The ethnicity of the donor is very important to take into consideration with respect to drug metabolism. In the case of rs4149032, African-descent populations, due to the high prevalence of T, have a lowered bioavailability of rifampin, a drug used to treat tuberculosis (TB). In those individuals who are homozygous for T or are heterozygous, it has been suggested that a higher recommended dose of rifampin be used to treat their TB.

Genotyping information can be essential to drug discovery and development studies.  It may be used in studies of metabolism rates, drug-drug interactions, disease and medical conditions investigations, diversifying patient populations in preclinical studies to mimic clinical studies and in decisions of which primary human hepatocyte lots should be used for 3D model systems and co-cultures.

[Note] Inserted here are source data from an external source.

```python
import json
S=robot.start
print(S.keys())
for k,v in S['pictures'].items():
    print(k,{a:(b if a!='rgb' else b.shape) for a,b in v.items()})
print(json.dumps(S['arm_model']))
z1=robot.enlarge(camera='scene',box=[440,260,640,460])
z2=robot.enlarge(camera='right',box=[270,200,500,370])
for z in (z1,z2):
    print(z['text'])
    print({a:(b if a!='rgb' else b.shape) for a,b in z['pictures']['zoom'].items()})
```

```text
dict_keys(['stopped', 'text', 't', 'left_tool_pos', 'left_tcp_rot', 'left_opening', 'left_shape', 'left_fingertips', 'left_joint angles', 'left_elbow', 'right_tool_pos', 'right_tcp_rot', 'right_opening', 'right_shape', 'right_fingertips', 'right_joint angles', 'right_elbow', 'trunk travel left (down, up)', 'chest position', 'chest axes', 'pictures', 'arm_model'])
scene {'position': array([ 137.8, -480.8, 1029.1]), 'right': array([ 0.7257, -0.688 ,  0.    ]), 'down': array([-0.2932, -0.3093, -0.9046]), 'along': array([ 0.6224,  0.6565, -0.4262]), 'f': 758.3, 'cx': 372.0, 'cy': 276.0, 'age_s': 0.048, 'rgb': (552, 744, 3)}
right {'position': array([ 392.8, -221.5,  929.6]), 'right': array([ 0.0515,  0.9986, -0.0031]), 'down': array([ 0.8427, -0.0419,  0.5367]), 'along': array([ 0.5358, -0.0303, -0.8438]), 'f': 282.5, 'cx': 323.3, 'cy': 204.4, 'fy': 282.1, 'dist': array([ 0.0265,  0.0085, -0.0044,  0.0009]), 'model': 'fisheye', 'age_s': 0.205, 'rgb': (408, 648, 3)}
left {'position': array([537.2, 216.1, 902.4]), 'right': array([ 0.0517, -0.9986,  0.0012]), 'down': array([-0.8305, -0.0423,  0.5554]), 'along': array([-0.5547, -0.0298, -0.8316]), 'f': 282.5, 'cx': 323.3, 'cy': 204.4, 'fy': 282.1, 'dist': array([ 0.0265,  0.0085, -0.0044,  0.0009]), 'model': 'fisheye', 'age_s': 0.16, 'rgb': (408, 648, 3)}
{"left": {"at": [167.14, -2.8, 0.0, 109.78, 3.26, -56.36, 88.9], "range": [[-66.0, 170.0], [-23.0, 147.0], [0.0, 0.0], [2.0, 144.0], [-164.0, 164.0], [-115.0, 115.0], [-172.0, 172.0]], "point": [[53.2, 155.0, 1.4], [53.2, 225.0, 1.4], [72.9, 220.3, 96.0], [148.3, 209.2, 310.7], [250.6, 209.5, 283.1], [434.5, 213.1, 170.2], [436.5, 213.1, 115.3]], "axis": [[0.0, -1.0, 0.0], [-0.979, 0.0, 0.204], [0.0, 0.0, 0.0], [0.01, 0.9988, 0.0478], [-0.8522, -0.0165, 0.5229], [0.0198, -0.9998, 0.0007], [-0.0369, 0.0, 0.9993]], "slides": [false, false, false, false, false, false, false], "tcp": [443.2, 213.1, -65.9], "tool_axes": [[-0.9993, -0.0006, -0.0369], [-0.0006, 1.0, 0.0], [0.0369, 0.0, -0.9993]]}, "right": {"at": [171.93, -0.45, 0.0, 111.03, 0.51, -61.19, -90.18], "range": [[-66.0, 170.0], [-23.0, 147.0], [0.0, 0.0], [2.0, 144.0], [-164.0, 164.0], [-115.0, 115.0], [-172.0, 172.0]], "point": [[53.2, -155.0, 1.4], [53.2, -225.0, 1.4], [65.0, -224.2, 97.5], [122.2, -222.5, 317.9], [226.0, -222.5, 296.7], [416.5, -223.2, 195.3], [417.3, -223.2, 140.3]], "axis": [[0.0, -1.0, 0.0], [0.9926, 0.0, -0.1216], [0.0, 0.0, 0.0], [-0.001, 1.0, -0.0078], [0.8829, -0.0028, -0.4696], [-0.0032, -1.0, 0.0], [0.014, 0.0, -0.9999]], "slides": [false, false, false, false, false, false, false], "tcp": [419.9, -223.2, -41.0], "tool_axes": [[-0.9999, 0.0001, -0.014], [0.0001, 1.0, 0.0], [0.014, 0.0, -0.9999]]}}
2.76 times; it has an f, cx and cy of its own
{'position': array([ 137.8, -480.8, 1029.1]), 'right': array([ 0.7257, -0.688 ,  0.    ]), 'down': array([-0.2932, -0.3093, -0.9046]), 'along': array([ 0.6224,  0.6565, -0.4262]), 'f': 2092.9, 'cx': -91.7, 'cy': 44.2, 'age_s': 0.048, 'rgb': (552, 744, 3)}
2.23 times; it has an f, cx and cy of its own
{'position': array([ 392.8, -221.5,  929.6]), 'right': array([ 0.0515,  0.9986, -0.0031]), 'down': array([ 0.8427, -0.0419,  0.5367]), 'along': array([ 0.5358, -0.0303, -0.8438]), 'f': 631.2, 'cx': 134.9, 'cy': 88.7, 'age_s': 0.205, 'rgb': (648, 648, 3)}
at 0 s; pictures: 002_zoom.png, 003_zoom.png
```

For disease modeling, using primary hepatocytes of different genotypes can help mimic different rates of progressions of various conditions, such as NAFLD or hepatocellular carcinomas. Hepatocyte lots of different genotypes may help in studies of complex drug treatments by observing the effects of a group of drugs versus the single effect of each drug. Suspected ethnic susceptibilities may be observed in mimicking the patient population stratification in vitro by using hepatocyte lots with very diverse genotypes.

Primary human hepatocytes available through LifeNet Health LifeSciences have a variety of characterization information already available: comprehensive donor medical and social history, histopathological assessment and histological images, plateability, optimal seeding density, phase I and II enzyme activity, and CYP induction. In addition, we provide along with the donor ethnicity, the actual gene sequencing call, the rs number, the allele frequency, and the reference allele for each of 112 gene variants related to ADME and toxicological investigations.

This content was authored, reviewed, and approved by Ph.D. scientists. March 15, 2021.

Gaedigk, A., et. al. Ten years' experience with the CYP2D6 activity score: a perspective on future investigations to improve clinical predictions for precision therapeutics. J. Pers. Med. 8(1): 1 (2018).

Chigutsa, E., et. al. The SLCO1B1 rs4149032 polymorphism is highly prevalent in South Africans and is associated with reduced rifampin concentrations: Dosing implications. Antimicrob. Agents Chemother. 55(9): 4122- 4127 (2011).